Origine de la Covid-19 : l’hypothèse de l’accident de laboratoire doit-elle être étudiée d’un point de vue scientifique ?

L'origine exacte du SARS-CoV-2 reste encore inconnue.

On sait que la séquence de ce virus est proche des coronavirus de chauves-souris. Mais on ne sait pas comment ce virus est arrivé à Wuhan, comment il a évolué pour contaminer des êtres humains, dans quelles conditions il a infecté les premiers malades et s'il y a eu une contribution humaine à chacune de ces étapes.
Pour l'instant le scénario zoologique n'a pas été validé (ni invalidé) malgré 80 000 échantillons d'animaux prélevés et une trentaine d'espèces testées.

Le fait que l'épidémie ait commencé à côté de l’institut de virologie de Wuhan, a nourri une autre hypothèse : celle de l’accident de laboratoire. D'autant que cet institut est spécialisé dans l’étude des coronavirus ayant un potentiel épidémique chez l’être humain et il a été établi qu'il manipulait des virus proches du SARS_CoV-2. L'hypothèse a été peu considérée car elle émanait de groupes sujets à caution. Pourtant elle aurait mérité d'être examinée à la lumière des arguments scientifiques avancés.
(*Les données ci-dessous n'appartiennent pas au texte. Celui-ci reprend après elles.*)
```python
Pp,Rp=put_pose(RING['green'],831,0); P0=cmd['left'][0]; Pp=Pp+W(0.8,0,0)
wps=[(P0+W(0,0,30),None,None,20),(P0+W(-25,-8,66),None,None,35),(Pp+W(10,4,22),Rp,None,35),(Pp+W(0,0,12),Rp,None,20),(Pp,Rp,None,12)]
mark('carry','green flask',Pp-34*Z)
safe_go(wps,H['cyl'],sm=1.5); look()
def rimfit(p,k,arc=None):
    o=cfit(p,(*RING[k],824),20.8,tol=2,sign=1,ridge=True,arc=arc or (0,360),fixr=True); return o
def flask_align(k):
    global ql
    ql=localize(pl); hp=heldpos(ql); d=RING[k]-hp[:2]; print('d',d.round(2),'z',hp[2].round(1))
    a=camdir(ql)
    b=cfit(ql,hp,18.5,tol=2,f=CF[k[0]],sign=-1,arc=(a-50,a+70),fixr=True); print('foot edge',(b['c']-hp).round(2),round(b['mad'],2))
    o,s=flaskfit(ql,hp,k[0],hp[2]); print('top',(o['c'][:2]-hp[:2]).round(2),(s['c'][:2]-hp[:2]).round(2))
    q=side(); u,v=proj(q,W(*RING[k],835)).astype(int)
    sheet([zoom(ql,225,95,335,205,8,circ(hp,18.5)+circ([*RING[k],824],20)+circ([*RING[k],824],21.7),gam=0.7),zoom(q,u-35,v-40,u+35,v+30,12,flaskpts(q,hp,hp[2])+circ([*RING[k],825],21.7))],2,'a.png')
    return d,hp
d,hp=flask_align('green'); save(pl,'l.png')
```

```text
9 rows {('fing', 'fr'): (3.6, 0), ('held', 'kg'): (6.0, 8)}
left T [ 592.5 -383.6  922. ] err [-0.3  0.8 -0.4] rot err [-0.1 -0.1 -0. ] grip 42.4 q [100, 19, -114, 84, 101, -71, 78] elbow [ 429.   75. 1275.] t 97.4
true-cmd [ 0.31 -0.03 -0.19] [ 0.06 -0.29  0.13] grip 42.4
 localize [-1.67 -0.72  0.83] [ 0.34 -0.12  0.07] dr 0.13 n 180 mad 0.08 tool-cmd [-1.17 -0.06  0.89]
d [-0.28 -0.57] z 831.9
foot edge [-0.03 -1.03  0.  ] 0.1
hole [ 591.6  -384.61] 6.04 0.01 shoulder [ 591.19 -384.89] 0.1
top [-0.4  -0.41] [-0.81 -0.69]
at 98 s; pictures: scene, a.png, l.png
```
Le 13 mai dernier, une tribune dans ce sens d'une vingtaine de scientifiques a été publiée dans la revue Science.

Pour mener l'enquête, il faudrait avoir accès aux bases de données de séquences ainsi qu’aux différentes ressources utilisées par les chercheurs chinois (dont les cahiers de laboratoire, les projets déposés, les manuscrits scientifiques en préparation et soumis, les séquences virales, la liste des commandes et les analyses biologiques des expérimentateurs). Or les bases de données ont été rendues inaccessibles dès septembre 2019.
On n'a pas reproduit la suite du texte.